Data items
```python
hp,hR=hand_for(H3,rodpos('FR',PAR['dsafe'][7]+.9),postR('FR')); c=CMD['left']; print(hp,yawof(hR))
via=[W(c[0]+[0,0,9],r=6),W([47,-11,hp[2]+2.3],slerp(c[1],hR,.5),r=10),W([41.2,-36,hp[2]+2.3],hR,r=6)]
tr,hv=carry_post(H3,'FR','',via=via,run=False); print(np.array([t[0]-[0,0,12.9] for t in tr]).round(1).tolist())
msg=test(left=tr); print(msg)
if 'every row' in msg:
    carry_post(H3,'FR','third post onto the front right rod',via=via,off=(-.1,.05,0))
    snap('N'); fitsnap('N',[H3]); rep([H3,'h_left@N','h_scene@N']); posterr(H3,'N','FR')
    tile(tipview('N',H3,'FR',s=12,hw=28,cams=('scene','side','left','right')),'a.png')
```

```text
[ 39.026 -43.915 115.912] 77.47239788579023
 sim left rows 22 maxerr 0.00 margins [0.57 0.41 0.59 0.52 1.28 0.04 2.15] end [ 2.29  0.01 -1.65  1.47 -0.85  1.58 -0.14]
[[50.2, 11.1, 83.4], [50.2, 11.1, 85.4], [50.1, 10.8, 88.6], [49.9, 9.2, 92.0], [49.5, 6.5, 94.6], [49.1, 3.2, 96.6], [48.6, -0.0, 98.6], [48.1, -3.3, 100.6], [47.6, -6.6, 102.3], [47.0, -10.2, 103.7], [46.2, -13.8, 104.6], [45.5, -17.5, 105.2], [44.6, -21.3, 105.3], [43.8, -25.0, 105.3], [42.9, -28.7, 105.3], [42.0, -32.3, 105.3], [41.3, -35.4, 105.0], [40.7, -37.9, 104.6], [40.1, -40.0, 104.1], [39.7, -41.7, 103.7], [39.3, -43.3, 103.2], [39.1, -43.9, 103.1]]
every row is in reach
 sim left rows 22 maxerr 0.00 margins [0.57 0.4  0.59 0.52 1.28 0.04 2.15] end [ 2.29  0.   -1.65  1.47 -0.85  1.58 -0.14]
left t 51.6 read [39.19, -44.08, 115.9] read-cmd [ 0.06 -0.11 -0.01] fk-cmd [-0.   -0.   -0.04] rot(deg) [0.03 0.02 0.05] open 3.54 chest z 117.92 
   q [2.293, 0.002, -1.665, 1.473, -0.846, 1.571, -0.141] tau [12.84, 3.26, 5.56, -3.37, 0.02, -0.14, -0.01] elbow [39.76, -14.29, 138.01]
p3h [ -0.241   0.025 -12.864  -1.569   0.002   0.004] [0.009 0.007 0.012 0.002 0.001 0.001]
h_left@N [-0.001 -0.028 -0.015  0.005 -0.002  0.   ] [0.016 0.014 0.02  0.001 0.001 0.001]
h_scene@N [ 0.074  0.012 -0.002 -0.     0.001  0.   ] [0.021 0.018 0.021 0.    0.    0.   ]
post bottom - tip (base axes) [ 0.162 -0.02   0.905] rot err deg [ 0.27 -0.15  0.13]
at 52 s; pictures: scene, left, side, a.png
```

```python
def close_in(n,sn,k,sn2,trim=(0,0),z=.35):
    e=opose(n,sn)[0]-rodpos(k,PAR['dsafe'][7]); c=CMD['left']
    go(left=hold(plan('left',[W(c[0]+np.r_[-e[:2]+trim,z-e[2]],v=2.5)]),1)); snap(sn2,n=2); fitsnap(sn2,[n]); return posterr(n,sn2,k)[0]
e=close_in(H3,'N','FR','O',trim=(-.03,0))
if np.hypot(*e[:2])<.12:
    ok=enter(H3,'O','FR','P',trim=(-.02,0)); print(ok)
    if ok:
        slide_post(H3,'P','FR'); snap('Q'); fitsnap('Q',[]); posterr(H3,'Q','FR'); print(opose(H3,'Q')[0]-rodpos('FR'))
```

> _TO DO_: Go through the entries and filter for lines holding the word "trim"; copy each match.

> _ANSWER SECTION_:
def close_in(n,sn,k,sn2,trim=(0,0),z=.35):
    go(left=hold(plan('left',[W(c[0]+np.r_[-e[:2]+trim,z-e[2]],v=2.5)]),1)); snap(sn2,n=2); fitsnap(sn2,[n]); return posterr(n,sn2,k)[0]
e=close_in(H3,'N','FR','O',trim=(-.03,0))
    ok=enter(H3,'O','FR','P',trim=(-.02,0)); print(ok)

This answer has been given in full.